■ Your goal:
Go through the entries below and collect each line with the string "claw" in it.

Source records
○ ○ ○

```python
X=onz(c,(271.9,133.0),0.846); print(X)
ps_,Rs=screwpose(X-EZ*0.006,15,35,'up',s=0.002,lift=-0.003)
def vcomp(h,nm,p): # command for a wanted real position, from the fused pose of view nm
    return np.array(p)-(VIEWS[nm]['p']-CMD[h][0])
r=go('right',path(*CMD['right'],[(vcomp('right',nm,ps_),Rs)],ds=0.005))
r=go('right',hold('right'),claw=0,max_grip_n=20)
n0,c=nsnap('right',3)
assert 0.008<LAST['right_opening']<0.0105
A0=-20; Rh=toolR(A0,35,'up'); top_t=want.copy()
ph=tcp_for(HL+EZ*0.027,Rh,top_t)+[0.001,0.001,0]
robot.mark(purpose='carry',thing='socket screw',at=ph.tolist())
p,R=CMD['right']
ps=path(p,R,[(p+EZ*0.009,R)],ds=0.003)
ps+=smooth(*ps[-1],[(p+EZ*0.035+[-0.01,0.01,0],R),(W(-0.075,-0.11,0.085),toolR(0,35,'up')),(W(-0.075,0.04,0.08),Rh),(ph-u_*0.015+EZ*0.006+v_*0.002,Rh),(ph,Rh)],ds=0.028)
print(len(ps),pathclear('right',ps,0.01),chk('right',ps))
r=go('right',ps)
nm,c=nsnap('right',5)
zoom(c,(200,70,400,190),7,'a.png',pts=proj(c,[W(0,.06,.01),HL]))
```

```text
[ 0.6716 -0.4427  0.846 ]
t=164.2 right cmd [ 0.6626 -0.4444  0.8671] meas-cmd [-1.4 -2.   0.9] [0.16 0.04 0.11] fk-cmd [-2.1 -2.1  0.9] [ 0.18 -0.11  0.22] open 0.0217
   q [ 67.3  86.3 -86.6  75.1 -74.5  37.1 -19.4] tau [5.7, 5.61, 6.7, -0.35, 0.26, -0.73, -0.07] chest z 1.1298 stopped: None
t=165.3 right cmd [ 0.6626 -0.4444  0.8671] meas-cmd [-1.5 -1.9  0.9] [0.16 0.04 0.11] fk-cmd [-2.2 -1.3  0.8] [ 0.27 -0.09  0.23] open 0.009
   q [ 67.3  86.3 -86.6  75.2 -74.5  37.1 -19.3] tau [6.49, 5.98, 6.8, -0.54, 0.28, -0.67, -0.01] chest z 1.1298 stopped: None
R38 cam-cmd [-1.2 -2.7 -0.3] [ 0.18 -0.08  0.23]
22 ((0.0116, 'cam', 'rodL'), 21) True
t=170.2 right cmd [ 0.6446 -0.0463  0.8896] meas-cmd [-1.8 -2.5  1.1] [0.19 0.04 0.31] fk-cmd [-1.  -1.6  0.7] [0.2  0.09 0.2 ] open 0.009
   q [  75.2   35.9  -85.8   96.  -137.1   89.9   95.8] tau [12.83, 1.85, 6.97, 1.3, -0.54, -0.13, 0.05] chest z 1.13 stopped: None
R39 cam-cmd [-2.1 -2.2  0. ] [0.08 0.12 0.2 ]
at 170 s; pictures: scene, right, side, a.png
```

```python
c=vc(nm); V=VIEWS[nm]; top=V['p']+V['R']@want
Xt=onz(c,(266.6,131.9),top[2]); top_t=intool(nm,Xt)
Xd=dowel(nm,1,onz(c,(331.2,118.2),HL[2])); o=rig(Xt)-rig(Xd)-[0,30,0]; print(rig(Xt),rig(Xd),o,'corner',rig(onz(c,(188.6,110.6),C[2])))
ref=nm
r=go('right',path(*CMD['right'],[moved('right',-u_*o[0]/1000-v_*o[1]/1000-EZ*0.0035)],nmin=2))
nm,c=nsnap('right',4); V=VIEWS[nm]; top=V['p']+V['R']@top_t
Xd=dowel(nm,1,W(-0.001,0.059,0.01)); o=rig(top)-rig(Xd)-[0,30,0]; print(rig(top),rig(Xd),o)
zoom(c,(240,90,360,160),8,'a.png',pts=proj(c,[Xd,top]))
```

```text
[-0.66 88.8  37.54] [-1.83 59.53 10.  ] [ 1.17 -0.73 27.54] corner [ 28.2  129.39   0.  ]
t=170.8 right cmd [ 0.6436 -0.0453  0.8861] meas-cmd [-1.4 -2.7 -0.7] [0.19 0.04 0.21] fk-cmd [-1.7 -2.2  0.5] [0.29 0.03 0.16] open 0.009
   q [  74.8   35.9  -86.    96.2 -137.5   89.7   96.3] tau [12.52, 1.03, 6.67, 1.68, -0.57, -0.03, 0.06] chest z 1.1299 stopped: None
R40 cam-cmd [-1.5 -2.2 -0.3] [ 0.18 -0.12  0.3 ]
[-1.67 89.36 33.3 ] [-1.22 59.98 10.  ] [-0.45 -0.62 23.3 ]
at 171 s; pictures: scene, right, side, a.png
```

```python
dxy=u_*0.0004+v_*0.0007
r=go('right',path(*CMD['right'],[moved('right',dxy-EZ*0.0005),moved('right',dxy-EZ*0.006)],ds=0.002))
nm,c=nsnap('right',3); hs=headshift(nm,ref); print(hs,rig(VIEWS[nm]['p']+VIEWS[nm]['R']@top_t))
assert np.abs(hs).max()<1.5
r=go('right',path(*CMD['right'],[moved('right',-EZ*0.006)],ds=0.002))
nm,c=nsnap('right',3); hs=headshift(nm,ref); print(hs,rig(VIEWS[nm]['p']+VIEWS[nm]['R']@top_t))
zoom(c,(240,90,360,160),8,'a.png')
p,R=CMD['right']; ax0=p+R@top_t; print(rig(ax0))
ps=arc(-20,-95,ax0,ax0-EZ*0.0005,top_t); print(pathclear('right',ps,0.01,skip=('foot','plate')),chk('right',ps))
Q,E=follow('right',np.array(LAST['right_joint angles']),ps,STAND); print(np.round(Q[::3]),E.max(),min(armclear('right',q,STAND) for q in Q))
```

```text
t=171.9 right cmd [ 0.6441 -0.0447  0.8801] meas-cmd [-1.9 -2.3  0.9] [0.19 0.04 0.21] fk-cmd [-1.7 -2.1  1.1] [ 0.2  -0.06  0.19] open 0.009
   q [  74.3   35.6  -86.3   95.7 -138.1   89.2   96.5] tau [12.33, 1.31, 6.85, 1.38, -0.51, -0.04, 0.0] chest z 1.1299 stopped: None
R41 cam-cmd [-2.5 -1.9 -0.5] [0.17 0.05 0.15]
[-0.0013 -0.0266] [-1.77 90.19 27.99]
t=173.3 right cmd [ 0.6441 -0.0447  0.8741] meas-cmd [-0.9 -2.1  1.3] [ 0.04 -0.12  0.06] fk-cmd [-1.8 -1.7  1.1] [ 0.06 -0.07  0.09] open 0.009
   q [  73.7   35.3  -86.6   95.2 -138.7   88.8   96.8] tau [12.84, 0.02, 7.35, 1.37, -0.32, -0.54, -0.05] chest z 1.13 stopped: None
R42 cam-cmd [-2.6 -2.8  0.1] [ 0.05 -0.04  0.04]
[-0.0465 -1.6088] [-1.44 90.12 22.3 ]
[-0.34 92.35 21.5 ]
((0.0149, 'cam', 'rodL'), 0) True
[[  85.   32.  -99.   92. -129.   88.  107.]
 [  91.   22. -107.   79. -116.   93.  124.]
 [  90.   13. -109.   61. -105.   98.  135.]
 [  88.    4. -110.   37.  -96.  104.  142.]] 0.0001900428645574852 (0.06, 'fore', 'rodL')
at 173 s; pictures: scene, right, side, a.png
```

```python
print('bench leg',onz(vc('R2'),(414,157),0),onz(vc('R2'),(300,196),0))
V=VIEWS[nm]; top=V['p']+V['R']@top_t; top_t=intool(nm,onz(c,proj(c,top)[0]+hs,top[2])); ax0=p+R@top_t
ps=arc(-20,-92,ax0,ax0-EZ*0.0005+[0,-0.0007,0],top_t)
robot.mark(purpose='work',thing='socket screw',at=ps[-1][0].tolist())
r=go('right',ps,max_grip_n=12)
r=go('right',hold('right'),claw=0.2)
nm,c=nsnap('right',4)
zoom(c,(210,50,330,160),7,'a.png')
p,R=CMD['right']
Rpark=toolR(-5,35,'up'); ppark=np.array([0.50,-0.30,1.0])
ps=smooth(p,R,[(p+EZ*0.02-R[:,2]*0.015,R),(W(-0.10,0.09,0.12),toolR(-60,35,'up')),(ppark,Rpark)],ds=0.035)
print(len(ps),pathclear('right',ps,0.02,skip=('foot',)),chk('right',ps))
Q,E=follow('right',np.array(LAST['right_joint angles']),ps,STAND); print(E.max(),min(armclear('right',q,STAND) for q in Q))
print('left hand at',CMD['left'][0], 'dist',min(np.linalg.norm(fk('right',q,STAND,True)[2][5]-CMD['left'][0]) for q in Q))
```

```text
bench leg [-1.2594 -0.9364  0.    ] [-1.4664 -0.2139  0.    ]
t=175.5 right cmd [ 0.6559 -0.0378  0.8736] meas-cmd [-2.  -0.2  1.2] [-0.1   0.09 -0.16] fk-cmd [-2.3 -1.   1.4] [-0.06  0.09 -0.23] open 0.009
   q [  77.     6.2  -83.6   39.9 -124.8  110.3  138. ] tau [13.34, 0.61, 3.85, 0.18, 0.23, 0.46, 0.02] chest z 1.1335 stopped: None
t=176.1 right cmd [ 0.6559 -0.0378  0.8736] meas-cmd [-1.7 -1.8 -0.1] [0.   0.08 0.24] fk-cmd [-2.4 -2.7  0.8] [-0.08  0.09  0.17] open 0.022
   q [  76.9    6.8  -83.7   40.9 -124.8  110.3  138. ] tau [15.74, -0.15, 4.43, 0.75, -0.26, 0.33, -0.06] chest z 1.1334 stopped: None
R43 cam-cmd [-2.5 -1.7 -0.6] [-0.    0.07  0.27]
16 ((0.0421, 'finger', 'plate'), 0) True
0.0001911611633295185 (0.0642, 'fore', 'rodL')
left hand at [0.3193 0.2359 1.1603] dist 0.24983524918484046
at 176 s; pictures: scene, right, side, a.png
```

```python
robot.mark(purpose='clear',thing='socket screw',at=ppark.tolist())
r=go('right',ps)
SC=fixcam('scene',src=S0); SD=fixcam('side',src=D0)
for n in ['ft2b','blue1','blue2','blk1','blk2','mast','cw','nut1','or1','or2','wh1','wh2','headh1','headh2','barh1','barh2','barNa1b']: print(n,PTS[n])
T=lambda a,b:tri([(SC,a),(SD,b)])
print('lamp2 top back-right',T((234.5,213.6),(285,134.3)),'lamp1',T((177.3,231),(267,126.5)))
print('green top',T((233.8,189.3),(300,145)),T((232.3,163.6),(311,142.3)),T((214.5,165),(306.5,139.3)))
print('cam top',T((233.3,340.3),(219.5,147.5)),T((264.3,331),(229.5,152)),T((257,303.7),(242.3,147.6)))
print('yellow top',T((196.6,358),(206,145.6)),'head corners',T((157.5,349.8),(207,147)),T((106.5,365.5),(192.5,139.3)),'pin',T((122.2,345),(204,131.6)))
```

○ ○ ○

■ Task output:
r=go('right',hold('right'),claw=0,max_grip_n=20)
r=go('right',hold('right'),claw=0.2)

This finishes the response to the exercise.